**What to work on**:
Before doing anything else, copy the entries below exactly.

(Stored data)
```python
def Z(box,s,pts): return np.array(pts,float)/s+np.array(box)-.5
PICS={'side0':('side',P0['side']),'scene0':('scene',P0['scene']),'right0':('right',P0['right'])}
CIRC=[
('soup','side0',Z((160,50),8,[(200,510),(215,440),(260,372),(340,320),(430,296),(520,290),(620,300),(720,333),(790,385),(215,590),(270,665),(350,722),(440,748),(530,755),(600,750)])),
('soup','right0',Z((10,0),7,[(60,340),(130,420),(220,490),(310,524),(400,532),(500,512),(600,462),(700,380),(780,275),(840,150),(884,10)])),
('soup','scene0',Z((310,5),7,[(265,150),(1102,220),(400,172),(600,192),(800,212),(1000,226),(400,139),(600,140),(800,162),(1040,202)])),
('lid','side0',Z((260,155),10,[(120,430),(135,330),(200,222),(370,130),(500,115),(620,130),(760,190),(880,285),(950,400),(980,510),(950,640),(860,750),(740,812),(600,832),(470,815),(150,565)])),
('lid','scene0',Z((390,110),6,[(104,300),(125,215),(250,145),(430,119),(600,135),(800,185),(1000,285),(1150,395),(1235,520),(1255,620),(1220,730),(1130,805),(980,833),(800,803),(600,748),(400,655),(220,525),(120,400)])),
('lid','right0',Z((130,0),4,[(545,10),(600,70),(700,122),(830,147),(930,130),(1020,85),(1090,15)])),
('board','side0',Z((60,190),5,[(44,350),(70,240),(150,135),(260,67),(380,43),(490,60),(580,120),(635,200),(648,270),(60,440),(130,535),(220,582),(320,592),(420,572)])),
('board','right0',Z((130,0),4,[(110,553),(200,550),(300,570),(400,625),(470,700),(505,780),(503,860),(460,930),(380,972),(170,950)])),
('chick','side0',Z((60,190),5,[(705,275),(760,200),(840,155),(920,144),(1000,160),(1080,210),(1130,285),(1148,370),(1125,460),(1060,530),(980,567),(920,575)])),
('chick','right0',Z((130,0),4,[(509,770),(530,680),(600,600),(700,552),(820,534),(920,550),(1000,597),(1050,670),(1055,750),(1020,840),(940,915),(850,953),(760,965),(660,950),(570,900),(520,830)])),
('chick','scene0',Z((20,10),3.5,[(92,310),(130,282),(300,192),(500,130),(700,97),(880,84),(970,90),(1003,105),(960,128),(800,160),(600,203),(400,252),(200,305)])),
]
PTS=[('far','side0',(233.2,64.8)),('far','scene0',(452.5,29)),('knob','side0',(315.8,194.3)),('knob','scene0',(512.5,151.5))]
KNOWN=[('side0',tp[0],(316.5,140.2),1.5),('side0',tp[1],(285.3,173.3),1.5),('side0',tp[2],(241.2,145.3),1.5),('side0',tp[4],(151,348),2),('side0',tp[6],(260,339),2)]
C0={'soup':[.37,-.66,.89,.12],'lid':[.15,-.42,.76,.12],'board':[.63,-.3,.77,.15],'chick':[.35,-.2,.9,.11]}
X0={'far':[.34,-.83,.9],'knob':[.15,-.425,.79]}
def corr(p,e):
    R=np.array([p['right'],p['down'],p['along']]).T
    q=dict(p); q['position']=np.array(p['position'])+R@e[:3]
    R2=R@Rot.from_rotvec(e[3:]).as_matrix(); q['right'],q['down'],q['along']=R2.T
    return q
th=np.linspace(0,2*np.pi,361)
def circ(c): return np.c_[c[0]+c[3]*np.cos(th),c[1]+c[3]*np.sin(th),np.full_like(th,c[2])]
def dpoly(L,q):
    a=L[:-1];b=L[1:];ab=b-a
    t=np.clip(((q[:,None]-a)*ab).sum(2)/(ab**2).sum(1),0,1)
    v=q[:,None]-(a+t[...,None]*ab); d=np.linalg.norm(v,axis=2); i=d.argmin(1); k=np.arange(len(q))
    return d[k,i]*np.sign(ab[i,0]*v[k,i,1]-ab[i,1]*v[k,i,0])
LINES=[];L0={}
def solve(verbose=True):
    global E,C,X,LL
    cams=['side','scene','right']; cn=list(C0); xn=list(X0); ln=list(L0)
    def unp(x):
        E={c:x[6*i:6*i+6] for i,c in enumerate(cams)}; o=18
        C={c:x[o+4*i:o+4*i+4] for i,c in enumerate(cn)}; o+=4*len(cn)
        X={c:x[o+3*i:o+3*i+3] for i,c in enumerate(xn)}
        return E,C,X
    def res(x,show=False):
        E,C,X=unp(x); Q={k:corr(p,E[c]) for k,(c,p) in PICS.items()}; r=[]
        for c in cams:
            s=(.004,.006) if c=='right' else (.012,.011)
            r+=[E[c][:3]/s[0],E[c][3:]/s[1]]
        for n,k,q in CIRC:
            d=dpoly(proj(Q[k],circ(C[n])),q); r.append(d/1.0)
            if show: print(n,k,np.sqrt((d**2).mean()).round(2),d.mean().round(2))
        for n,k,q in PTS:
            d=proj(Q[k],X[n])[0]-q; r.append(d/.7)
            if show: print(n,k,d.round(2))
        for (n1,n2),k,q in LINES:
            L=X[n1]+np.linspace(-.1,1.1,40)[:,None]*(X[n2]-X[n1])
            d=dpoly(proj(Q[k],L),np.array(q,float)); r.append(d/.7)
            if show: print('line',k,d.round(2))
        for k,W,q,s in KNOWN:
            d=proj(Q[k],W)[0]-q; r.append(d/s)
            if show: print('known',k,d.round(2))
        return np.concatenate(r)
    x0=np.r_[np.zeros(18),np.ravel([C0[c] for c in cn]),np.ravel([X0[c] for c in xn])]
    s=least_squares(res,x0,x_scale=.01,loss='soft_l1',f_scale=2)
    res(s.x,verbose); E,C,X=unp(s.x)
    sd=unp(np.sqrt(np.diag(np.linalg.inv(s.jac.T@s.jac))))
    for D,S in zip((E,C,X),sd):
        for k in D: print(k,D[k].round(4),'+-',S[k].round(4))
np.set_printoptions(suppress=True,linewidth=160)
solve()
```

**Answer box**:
```python
def Z(box,s,pts): return np.array(pts,float)/s+np.array(box)-.5
PICS={'side0':('side',P0['side']),'scene0':('scene',P0['scene']),'right0':('right',P0['right'])}
CIRC=[
('soup','side0',Z((160,50),8,[(200,510),(215,440),(260,372),(340,320),(430,296),(520,290),(620,300),(720,333),(790,385),(215,590),(270,665),(350,722),(440,748),(530,755),(600,750)])),
('soup','right0',Z((10,0),7,[(60,340),(130,420),(220,490),(310,524),(400,532),(500,512),(600,462),(700,380),(780,275),(840,150),(884,10)])),
('soup','scene0',Z((310,5),7,[(265,150),(1102,220),(400,172),(600,192),(800,212),(1000,226),(400,139),(600,140),(800,162),(1040,202)])),
('lid','side0',Z((260,155),10,[(120,430),(135,330),(200,222),(370,130),(500,115),(620,130),(760,190),(880,285),(950,400),(980,510),(950,640),(860,750),(740,812),(600,832),(470,815),(150,565)])),
('lid','scene0',Z((390,110),6,[(104,300),(125,215),(250,145),(430,119),(600,135),(800,185),(1000,285),(1150,395),(1235,520),(1255,620),(1220,730),(1130,805),(980,833),(800,803),(600,748),(400,655),(220,525),(120,400)])),
('lid','right0',Z((130,0),4,[(545,10),(600,70),(700,122),(830,147),(930,130),(1020,85),(1090,15)])),
('board','side0',Z((60,190),5,[(44,350),(70,240),(150,135),(260,67),(380,43),(490,60),(580,120),(635,200),(648,270),(60,440),(130,535),(220,582),(320,592),(420,572)])),
('board','right0',Z((130,0),4,[(110,553),(200,550),(300,570),(400,625),(470,700),(505,780),(503,860),(460,930),(380,972),(170,950)])),
('chick','side0',Z((60,190),5,[(705,275),(760,200),(840,155),(920,144),(1000,160),(1080,210),(1130,285),(1148,370),(1125,460),(1060,530),(980,567),(920,575)])),
('chick','right0',Z((130,0),4,[(509,770),(530,680),(600,600),(700,552),(820,534),(920,550),(1000,597),(1050,670),(1055,750),(1020,840),(940,915),(850,953),(760,965),(660,950),(570,900),(520,830)])),
('chick','scene0',Z((20,10),3.5,[(92,310),(130,282),(300,192),(500,130),(700,97),(880,84),(970,90),(1003,105),(960,128),(800,160),(600,203),(400,252),(200,305)])),
]
PTS=[('far','side0',(233.2,64.8)),('far','scene0',(452.5,29)),('knob','side0',(315.8,194.3)),('knob','scene0',(512.5,151.5))]
KNOWN=[('side0',tp[0],(316.5,140.2),1.5),('side0',tp[1],(285.3,173.3),1.5),('side0',tp[2],(241.2,145.3),1.5),('side0',tp[4],(151,348),2),('side0',tp[6],(260,339),2)]
C0={'soup':[.37,-.66,.89,.12],'lid':[.15,-.42,.76,.12],'board':[.63,-.3,.77,.15],'chick':[.35,-.2,.9,.11]}
X0={'far':[.34,-.83,.9],'knob':[.15,-.425,.79]}
def corr(p,e):
    R=np.array([p['right'],p['down'],p['along']]).T
    q=dict(p); q['position']=np.array(p['position'])+R@e[:3]
    R2=R@Rot.from_rotvec(e[3:]).as_matrix(); q['right'],q['down'],q['along']=R2.T
    return q
th=np.linspace(0,2*np.pi,361)
def circ(c): return np.c_[c[0]+c[3]*np.cos(th),c[1]+c[3]*np.sin(th),np.full_like(th,c[2])]
def dpoly(L,q):
    a=L[:-1];b=L[1:];ab=b-a
    t=np.clip(((q[:,None]-a)*ab).sum(2)/(ab**2).sum(1),0,1)
    v=q[:,None]-(a+t[...,None]*ab); d=np.linalg.norm(v,axis=2); i=d.argmin(1); k=np.arange(len(q))
    return d[k,i]*np.sign(ab[i,0]*v[k,i,1]-ab[i,1]*v[k,i,0])
LINES=[];L0={}
def solve(verbose=True):
    global E,C,X,LL
    cams=['side','scene','right']; cn=list(C0); xn=list(X0); ln=list(L0)
    def unp(x):
        E={c:x[6*i:6*i+6] for i,c in enumerate(cams)}; o=18
        C={c:x[o+4*i:o+4*i+4] for i,c in enumerate(cn)}; o+=4*len(cn)
        X={c:x[o+3*i:o+3*i+3] for i,c in enumerate(xn)}
        return E,C,X
    def res(x,show=False):
        E,C,X=unp(x); Q={k:corr(p,E[c]) for k,(c,p) in PICS.items()}; r=[]
        for c in cams:
            s=(.004,.006) if c=='right' else (.012,.011)
            r+=[E[c][:3]/s[0],E[c][3:]/s[1]]
        for n,k,q in CIRC:
            d=dpoly(proj(Q[k],circ(C[n])),q); r.append(d/1.0)
            if show: print(n,k,np.sqrt((d**2).mean()).round(2),d.mean().round(2))
        for n,k,q in PTS:
            d=proj(Q[k],X[n])[0]-q; r.append(d/.7)
            if show: print(n,k,d.round(2))
        for (n1,n2),k,q in LINES:
            L=X[n1]+np.linspace(-.1,1.1,40)[:,None]*(X[n2]-X[n1])
            d=dpoly(proj(Q[k],L),np.array(q,float)); r.append(d/.7)
            if show: print('line',k,d.round(2))
        for k,W,q,s in KNOWN:
            d=proj(Q[k],W)[0]-q; r.append(d/s)
            if show: print('known',k,d.round(2))
        return np.concatenate(r)
    x0=np.r_[np.zeros(18),np.ravel([C0[c] for c in cn]),np.ravel([X0[c] for c in xn])]
    s=least_squares(res,x0,x_scale=.01,loss='soft_l1',f_scale=2)
    res(s.x,verbose); E,C,X=unp(s.x)
    sd=unp(np.sqrt(np.diag(np.linalg.inv(s.jac.T@s.jac))))
    for D,S in zip((E,C,X),sd):
        for k in D: print(k,D[k].round(4),'+-',S[k].round(4))
np.set_printoptions(suppress=True,linewidth=160)
solve()
```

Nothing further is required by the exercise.